Yeah but since I'm using ObjectInputStream there is no way of just cutting off the stream halfway through. It will start reading the next object and won't stop until it's totally read.

Read length, close connection if length is too large, receive TCP data until we have that many bytes, present bytes to java.util.Serialization, close connection if serialization fails.

Another option is 3rd party serialization libraries like Google P Buffers.  This is what I considered using last time I did networking.

This! Or, somewhat more specifically, this! Smiley

Offline pjt33
« Reply #11 - Posted 2010-10-29 23:16:07 »

Now to my question:
Is there any articles/books (anything!) that tells about this topic for Java applications? I really want to learn about this, but I want to make sure I do not read something outdated, or something bad.  Smiley
I don't know any, but allow me to share what I've learnt the hard way. (Not always through my own errors - I've had plenty of pain fixing broken protocols written by other people too). These rules apply equally to network protocols and file formats (for level data, save files, etc).

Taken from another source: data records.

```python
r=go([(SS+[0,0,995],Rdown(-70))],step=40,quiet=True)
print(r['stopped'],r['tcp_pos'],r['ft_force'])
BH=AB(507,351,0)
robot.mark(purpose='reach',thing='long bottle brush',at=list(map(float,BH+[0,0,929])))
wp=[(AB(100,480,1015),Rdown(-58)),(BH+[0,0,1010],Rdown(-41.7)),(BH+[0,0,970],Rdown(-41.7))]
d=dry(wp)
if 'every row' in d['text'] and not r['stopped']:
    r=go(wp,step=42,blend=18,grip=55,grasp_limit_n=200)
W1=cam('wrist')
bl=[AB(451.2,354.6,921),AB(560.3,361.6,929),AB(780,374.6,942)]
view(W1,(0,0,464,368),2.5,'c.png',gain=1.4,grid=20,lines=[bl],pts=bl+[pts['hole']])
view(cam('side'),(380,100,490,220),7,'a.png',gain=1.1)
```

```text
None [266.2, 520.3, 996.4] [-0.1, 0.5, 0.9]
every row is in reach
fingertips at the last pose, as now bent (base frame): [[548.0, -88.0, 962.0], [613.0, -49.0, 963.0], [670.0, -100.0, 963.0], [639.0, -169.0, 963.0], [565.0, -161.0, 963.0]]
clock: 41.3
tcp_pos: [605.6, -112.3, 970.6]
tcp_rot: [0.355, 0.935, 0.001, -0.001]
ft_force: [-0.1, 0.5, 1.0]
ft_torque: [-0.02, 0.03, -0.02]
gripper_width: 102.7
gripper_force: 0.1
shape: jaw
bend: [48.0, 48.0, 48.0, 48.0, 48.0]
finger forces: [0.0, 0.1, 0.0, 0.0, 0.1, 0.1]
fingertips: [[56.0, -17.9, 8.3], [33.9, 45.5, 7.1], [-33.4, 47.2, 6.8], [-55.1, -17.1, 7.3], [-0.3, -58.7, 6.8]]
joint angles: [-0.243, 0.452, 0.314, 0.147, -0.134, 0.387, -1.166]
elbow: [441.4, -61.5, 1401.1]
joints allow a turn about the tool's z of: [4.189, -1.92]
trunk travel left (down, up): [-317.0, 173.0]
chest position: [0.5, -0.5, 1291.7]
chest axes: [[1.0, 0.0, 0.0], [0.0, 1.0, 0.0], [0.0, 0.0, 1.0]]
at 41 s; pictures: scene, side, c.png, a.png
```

1. Always have a header which includes a version number. Even for version 0.0.1. Otherwise when you make a breaking change to the protocol/format you will have major problems.
2. If a field is of variable length, either encode the length and write that first (my preferred option) or ensure that they are self-limiting. For strings this means that you have a delimiter character and an escaping mechanism. For integers which are usually small, study UTF-8's approach.

There's more to good network protocol design than this, but getting these basics wrong will hurt you.